Four US F-22 stealth fighters flew across South Korea yesterday to an air base near Seoul where they are being deployed in a show of force following Pyongyang’s nuclear and missile tests.
Escorted by eight other US and South Korean jets, the radar-evading aircraft landed at Osan Air Base near Pyeongtaek, 70km south of the border with North Korea.
Deployment of the raptors, which are normally based on Okinawa, is the latest move by Washington to bolster defenses in South Korea following North Korea’s fourth nuclear test last month.
Photo: EPA
“This mission demonstrates the strength” of the US-South Korea alliance and “the resolve of both nations to maintain stability on the Korean Peninsula,” Lieutenant General Terrence O’Shaughnessy, commander of US Seventh Air Force, told journalists.
Calling the F-22 Raptor “the most capable air superiority fighter in the world,” the US maintains “an ironclad commitment” to the defense of South Korea, he added.
Last month, a US B-52 heavy bomber flew over South Korea in the first military muscle flexing in response to North Korea’s fourth nuclear test a few days earlier.
On Monday, the USS North Carolina attack submarine arrived at the southern port of Busan for joint training with the South Korean Navy.
A nuclear-powered aircraft carrier, the USS John C. Stennis, is also scheduled to join the annual South Korea-US military exercise scheduled for March, Yonhap news agency said.
North Korea followed its latest nuclear test with a long-range rocket launch on Sunday last week that was widely condemned as a ballistic missile test banned under UN resolutions.

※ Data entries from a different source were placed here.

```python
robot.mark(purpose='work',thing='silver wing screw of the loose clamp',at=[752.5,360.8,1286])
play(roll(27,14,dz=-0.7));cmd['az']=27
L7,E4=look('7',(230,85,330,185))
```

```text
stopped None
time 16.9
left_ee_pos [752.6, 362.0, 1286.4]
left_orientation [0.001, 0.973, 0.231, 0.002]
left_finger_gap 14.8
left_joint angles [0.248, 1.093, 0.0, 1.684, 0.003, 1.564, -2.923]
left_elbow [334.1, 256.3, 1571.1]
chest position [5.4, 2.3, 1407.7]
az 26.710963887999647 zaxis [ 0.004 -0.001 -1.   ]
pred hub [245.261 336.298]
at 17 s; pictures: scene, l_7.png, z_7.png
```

The military moves come as South Korea is due to begin talks with the US this week on the possible deployment of an advanced US missile defense system, which China and Russia have warned could undermine stability in East Asia.
Defense officials in Seoul and Washington say bringing the Terminal High Altitude Area Defense System (THAAD) to the South has become a clear necessity given the progress North Korea is making on its ballistic missile program.
“This is an effort to try and put in place a defensive system that will bolster security in the region and we think it would be an appropriate step to take at this point,” Pentagon spokesman Peter Cook said on Tuesday.
China’s Global Times, which has close ties to the Chinese Communist Party, yesterday said that if South Korea insisted on bringing THAAD to its soil, China would install more missiles in the region and take “the highest-level precautions” against the system.
“As for the US, China should be bold in expressing that the THHAD system and other military deployments around the Korean Peninsula are aimed at China,” the daily said in an editorial.
“China should make all-round preparations, including increasing its defense expenditure and raising the number of advanced missiles so as to maintain China’s deterrence,” it said.
South Korean President Park Geun-hye on Tuesday signaled a tough new approach to derailing North Korea’s nuclear weapons program, arguing efforts to foster cooperation with the North had led nowhere.
She also called for “a fundamental solution for bringing practical change in North Korea,” indicating the South would lead efforts to bring about regime change in the North.